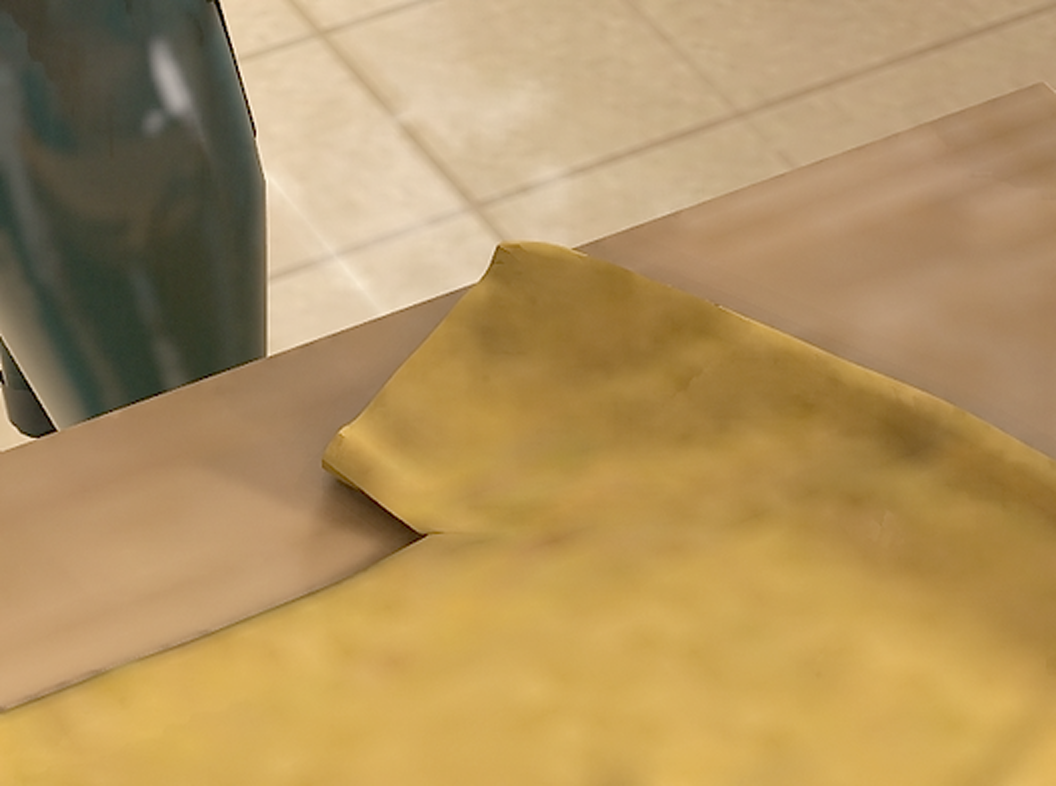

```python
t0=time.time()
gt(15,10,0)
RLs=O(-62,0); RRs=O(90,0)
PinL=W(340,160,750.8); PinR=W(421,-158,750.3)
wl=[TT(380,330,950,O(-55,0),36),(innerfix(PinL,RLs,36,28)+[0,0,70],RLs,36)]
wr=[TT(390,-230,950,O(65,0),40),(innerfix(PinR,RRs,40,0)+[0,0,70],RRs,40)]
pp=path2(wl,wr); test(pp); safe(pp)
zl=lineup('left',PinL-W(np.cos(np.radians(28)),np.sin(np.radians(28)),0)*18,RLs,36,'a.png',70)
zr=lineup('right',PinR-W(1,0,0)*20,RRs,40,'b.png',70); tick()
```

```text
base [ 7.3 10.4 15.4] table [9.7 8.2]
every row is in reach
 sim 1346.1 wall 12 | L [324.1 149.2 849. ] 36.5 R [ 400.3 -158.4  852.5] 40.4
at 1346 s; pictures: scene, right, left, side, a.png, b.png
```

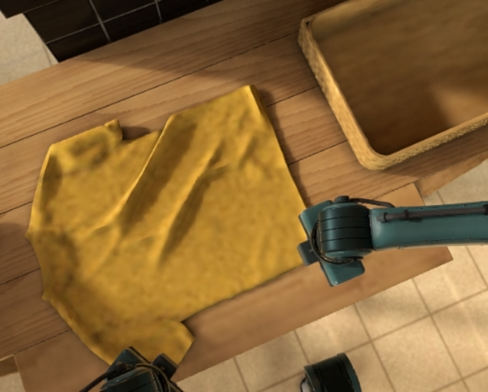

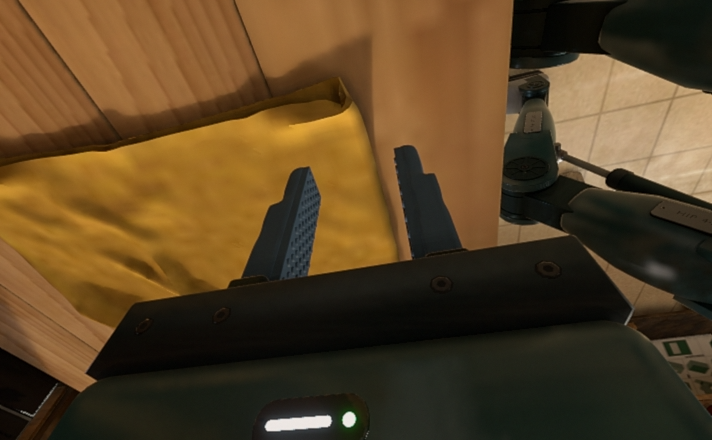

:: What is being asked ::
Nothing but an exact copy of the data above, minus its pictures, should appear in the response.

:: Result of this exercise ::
```python
t0=time.time()
gt(15,10,0)
RLs=O(-62,0); RRs=O(90,0)
PinL=W(340,160,750.8); PinR=W(421,-158,750.3)
wl=[TT(380,330,950,O(-55,0),36),(innerfix(PinL,RLs,36,28)+[0,0,70],RLs,36)]
wr=[TT(390,-230,950,O(65,0),40),(innerfix(PinR,RRs,40,0)+[0,0,70],RRs,40)]
pp=path2(wl,wr); test(pp); safe(pp)
zl=lineup('left',PinL-W(np.cos(np.radians(28)),np.sin(np.radians(28)),0)*18,RLs,36,'a.png',70)
zr=lineup('right',PinR-W(1,0,0)*20,RRs,40,'b.png',70); tick()
```

```text
base [ 7.3 10.4 15.4] table [9.7 8.2]
every row is in reach
 sim 1346.1 wall 12 | L [324.1 149.2 849. ] 36.5 R [ 400.3 -158.4  852.5] 40.4
at 1346 s; pictures: scene, right, left, side, a.png, b.png
```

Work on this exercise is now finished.